2.  Duration.  As created by the Act, G. L. c. 208, § 49, sets forth presumptive time limits for orders of general term alimony, based upon the length of the marriage.  Alimony orders may be issued that are effective “for an indefinite length of time” where the length of the marriage, as here, was more than twenty years.  G. L. c. 208, § 49(c).  However, the Act qualifies the duration of an “indefinite” alimony order:  notwithstanding § 49(c), § 49(f) provides by default that a general term alimony order terminates “upon the payor attaining the full retirement age.”  In turn, “[f]ull retirement age” is generally defined to mean “the payor’s normal retirement age to be eligible to receive full retirement benefits under the United States Old Age, Survivors, and Disability Insurance program” (Social Security).  G. L. c. 208, § 48.  Deviation from the § 49(f) default duration at the time of the issuance of the general term alimony order requires a showing of good cause and specific written findings by the judge.  G. L. c. 208, § 49(f)(1).  A later extension of the duration of an existing alimony order requires good cause shown and written findings of a material change in circumstances and of reasons for the extension supported by clear and convincing evidence.  G. L. c. 208, § 49(f)(2).
In the present case, unless preceded by either party’s death or the wife’s cohabitation, the judge’s order directs the husband to continue paying alimony until his “retirement as defined in the Act Reforming Alimony of 2011, as it may be amended.”  The judge did not make a written explanation of the precise intent of the order or suggest why he may have intended to deviate from the § 49(f) default that the order will terminate upon the husband’s reaching “full retirement age.”  The trial transcript suggests to us that the judge was aware of the Act’s default duration and intended for it to apply in this case.  The husband nonetheless argues that the order is ambiguous because the Act does not define the term “retirement,” and the order could therefore be read to terminate instead upon the husband’s actual retirement.  Because the order could be read as the husband suggests and because the case must be remanded in any event, we also vacate and remand this portion of the amended judgment to enable the judge to eliminate the ambiguity.

b.  Assignment of property.  Finally, we turn to the primary aspect of the division of the marital estate challenged on appeal, namely, the exclusion of the wife’s interest in the Chatham property from the divisible marital estate.  A party’s estate includes all property to which she or he holds title, regardless of the source.  Williams, 431 Mass. at 625.  The Act does not alter the purpose of a property division under G. L. c. 208, § 34:  “to recognize and equitably recompense the parties’ respective contributions to the marital partnership.”  Kittredge v.
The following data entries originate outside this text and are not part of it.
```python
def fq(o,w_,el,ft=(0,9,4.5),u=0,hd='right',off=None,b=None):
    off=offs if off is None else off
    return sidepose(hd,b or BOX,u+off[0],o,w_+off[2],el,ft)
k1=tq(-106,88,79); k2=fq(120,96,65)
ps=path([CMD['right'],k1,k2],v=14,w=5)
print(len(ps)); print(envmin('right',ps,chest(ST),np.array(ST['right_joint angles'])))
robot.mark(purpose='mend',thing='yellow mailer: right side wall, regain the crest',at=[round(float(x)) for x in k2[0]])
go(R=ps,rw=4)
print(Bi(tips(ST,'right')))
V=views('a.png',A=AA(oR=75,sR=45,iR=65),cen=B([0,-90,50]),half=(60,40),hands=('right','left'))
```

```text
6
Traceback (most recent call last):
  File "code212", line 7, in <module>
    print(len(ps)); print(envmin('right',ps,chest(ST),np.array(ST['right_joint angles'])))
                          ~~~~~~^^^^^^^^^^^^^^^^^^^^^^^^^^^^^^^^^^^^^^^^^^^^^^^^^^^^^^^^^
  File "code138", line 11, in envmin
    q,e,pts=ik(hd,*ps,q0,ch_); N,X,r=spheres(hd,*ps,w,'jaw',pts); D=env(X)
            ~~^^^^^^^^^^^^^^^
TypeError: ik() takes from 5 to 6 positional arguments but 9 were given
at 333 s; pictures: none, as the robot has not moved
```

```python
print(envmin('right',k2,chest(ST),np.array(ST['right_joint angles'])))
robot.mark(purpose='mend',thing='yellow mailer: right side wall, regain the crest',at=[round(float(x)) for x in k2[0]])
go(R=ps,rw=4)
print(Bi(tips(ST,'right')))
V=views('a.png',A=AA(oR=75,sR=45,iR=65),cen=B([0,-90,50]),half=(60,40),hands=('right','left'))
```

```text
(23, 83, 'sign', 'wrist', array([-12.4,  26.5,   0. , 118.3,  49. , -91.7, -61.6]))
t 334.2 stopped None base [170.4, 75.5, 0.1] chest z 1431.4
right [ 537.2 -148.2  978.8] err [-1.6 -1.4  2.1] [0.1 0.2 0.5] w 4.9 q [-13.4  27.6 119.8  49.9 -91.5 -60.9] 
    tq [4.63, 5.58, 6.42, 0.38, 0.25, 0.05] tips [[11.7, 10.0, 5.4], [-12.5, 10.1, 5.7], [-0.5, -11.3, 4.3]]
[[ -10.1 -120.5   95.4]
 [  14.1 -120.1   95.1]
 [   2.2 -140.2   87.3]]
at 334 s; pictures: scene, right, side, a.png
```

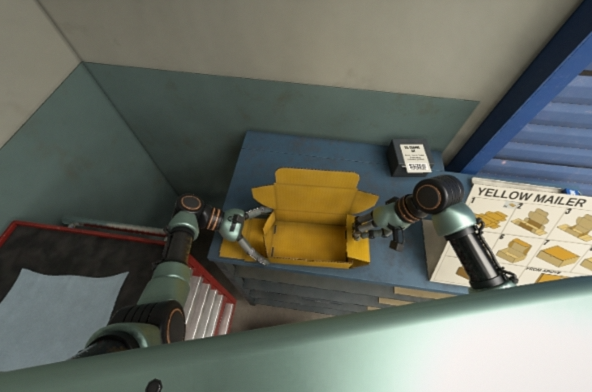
Kittredge, 441 Mass. 28, 44 (2004), quoting from Heacock v. Heacock, 402 Mass. 21, 24 (1988).  Also, under prior law as well as the Act, whether a spouse’s interest in property is part of the marital estate is a question of law.  Lauricella v. Lauricella, 409 Mass. 211, 213 & n.2 (1991).

Section 34 contains both mandatory and discretionary factors that must be considered, see Drapek v. Drapek, 399 Mass. 240, 243 (1987), and allows a judge to “assign to either husband or wife all or any part of the estate of the other.”  In addition to the mandatory factors present in the prior version of § 34, the Act added for consideration “the amount and duration of alimony, if any.”  St. 2011, c. 124, § 2.  These factors “reflect a view of marriage as an implied partnership for the purposes of distribution of property.”  Savides v. Savides, 400 Mass. 250, 252 (1987).  Since the adoption of the Act, we have reiterated that “[t]he parties’ respective contributions to the marital partnership remain the touchstone of an equitable division of the marital estate.”  T.E. v. A.O., 82 Mass. App. Ct. 586, 597 (2012), quoting from Moriarty v. Stone, 41 Mass. App. Ct. 151, 157 (1996).  When a judge has considered all the required factors and they are adequately reflected in his findings and rulings, they will not be disturbed on appeal unless they are “plainly wrong and excessive.”  Bak v. Bak, 24 Mass. App. Ct. 608, 620 (1987), quoting from Redding, 398 Mass. at 107-108.
Here, the judge considered nearly all of the statutory factors.  See Bianco, 371 Mass. at 423.  However, the lack of specific findings with regard to the parties’ financial needs is problematic.  Additionally, it is not clear from the judge’s decision that his alimony order was properly factored into his order for the division of the marital property, as § 34 requires.  See Grubert, 20 Mass. App. Ct. at 811.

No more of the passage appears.